There's a lot of researchers who argue that it's sort of in the evolutionary biology frame that the evolution of intelligence itself, like human intelligence, is largely the result of hermetic stressors, is largely the result of our species trying to solve our own discomforts, our own issues of food shortage.

Okay, what do we do when we have to deal with occasional famines and droughts and periods without food? Let's invent farming and let's invent refrigerators and food preservation, right?

Using our brains to solve these kinds of problems. But now we've eliminated food shortage and food scarcity from our life, which turns out is really important to metabolic health.

How do we eliminate having to exert so much effort to acquire food and hunting and gathering so much? Okay, let's bring the food closer to us. Right. We invent all these solutions.

How do we avoid the discomforts of cold and heat? Okay, let's invent clothing. Then. Let's invent climate controlled environments and homes. Right? We've solved all of these problems using our brains.

And this has been the driving factor for the evolution of intelligence itself. What? Right now, we are, ironically, in a position where we have to use our intelligence that has evolved over these millennia to understand that solving all of those problems, the removal of all these hermetic stressors from our life, which drove intelligence development in the first place, is now causing massive health problems.

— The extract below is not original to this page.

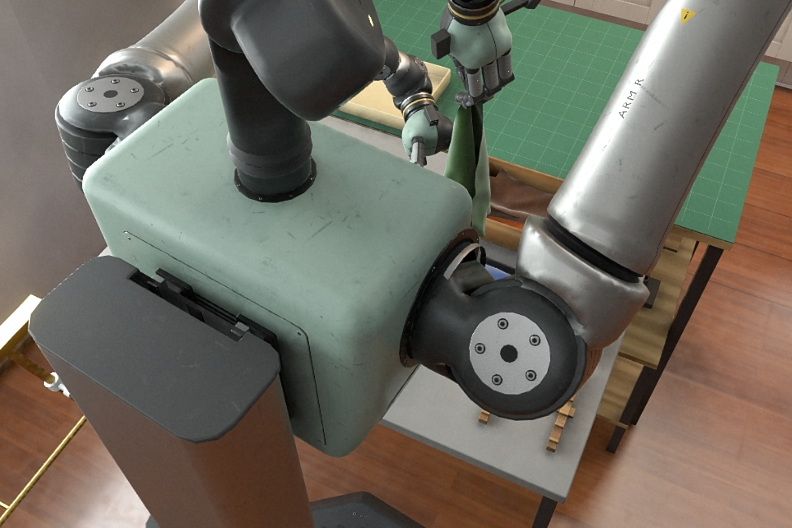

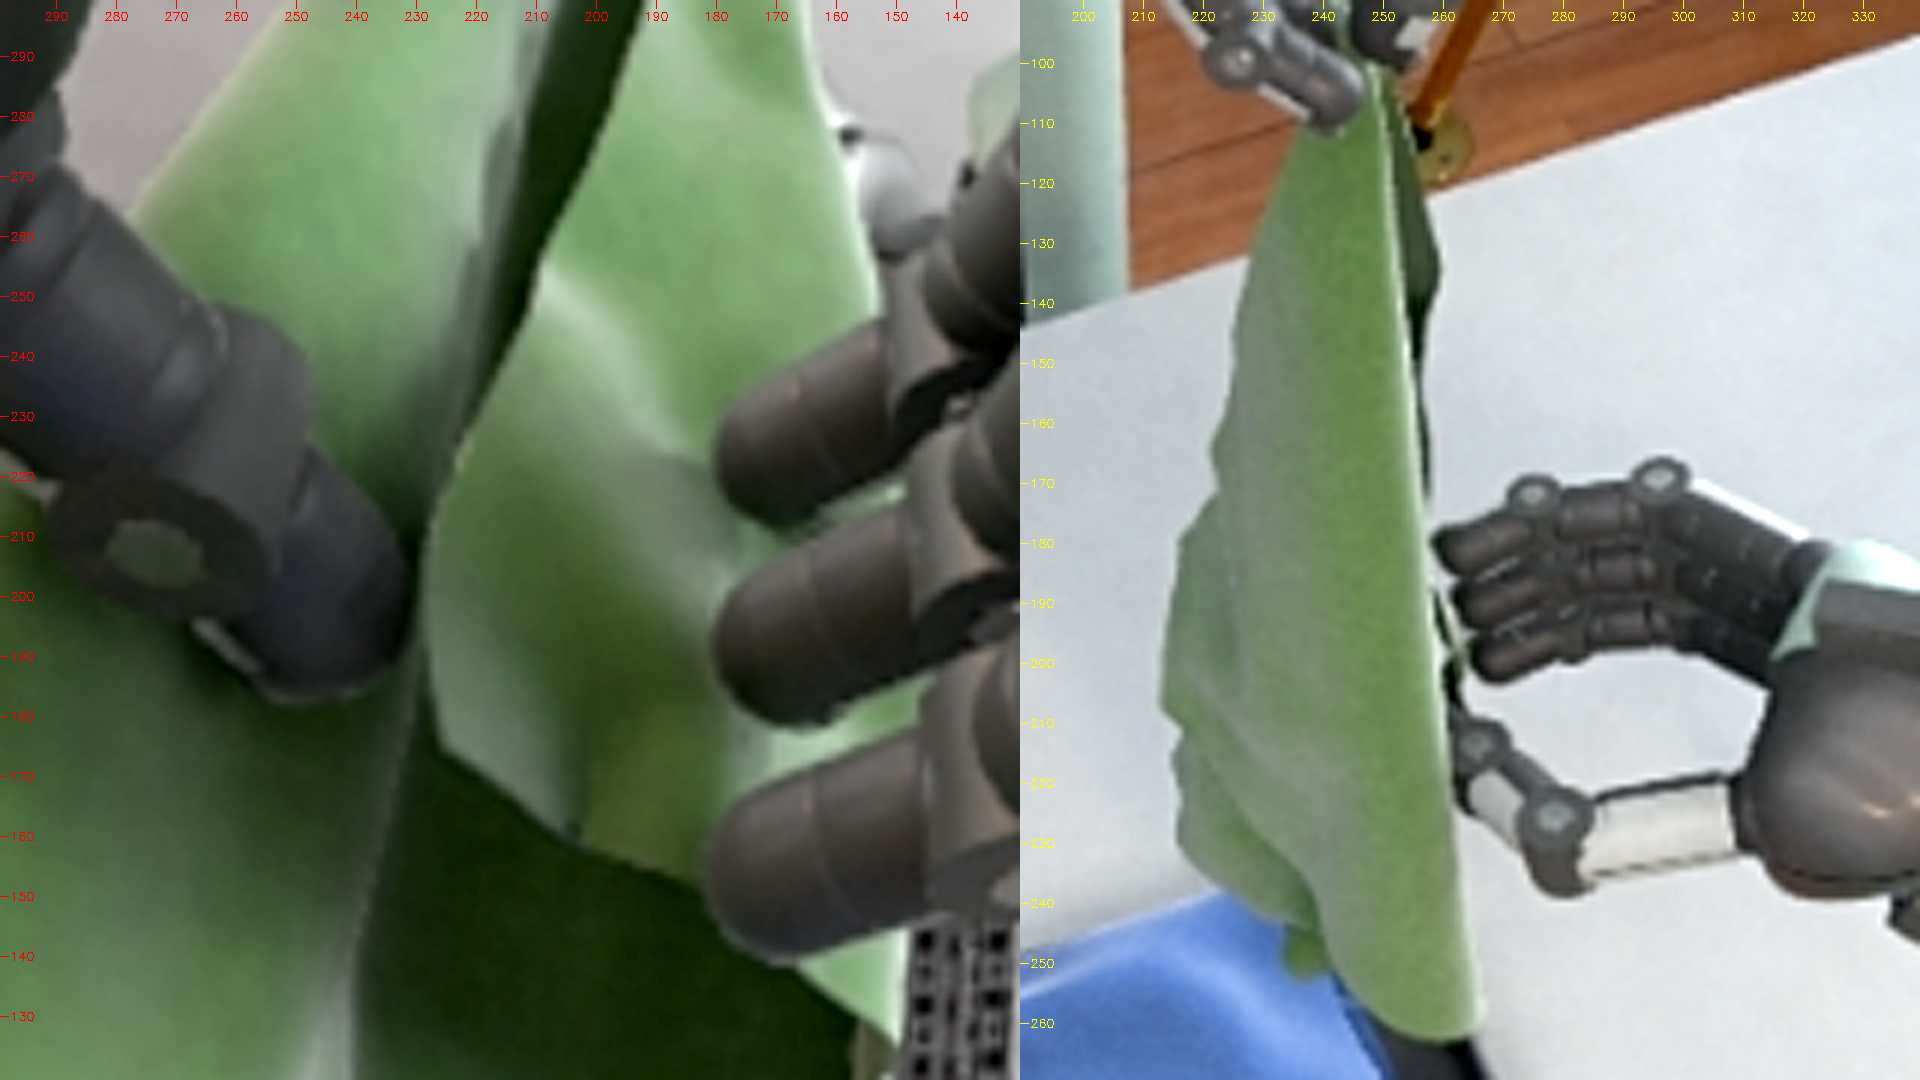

So we have to use that evolved intelligence to now consciously and intentionally reintroduce all of those ancestral discomforts and stresses that we once had embedded into our lives that were such a great annoyance to us that we went to such great lengths to solve and the human condition always so fascinating.

Yes, I think that's a great place to stop and let you all kind of ponder that, because there's a lot to ponder there. Well, where can I mean, we've got a lot going on here.

Where can the ladies learn more? Because I'm sure they want to. Yeah, they can go to my website, the energy blueprint.com and, and my new brand that I just launched is called Human Optimization Icon.

Of course it's called that perfect. Perfect title for you. Well thank you. It's always a pleasure. I always get my brain stimulated and learn a lot and evolve my own intelligence when I get to hang out and listen to you.

It's always such a pleasure. Doctor stills, thank you so much for having me. Thank you for being here. And thank you, everyone. So, you know, a little a little self, self control.

Now we have to kind of, you know, say what are we going to do. What are you going to turn off this? Because there hasn't been a lot of hermetic stress sitting in front of the computer, unless you're listening while you're out hiking or something.

But what can you do to bring a little more hermetic stress into your life? Sounds like the opposite of what we'd be telling you, but stress can be good in the right, in the right amounts, and in the right way. So.

All right, so go get go get stressed and we will see you soon.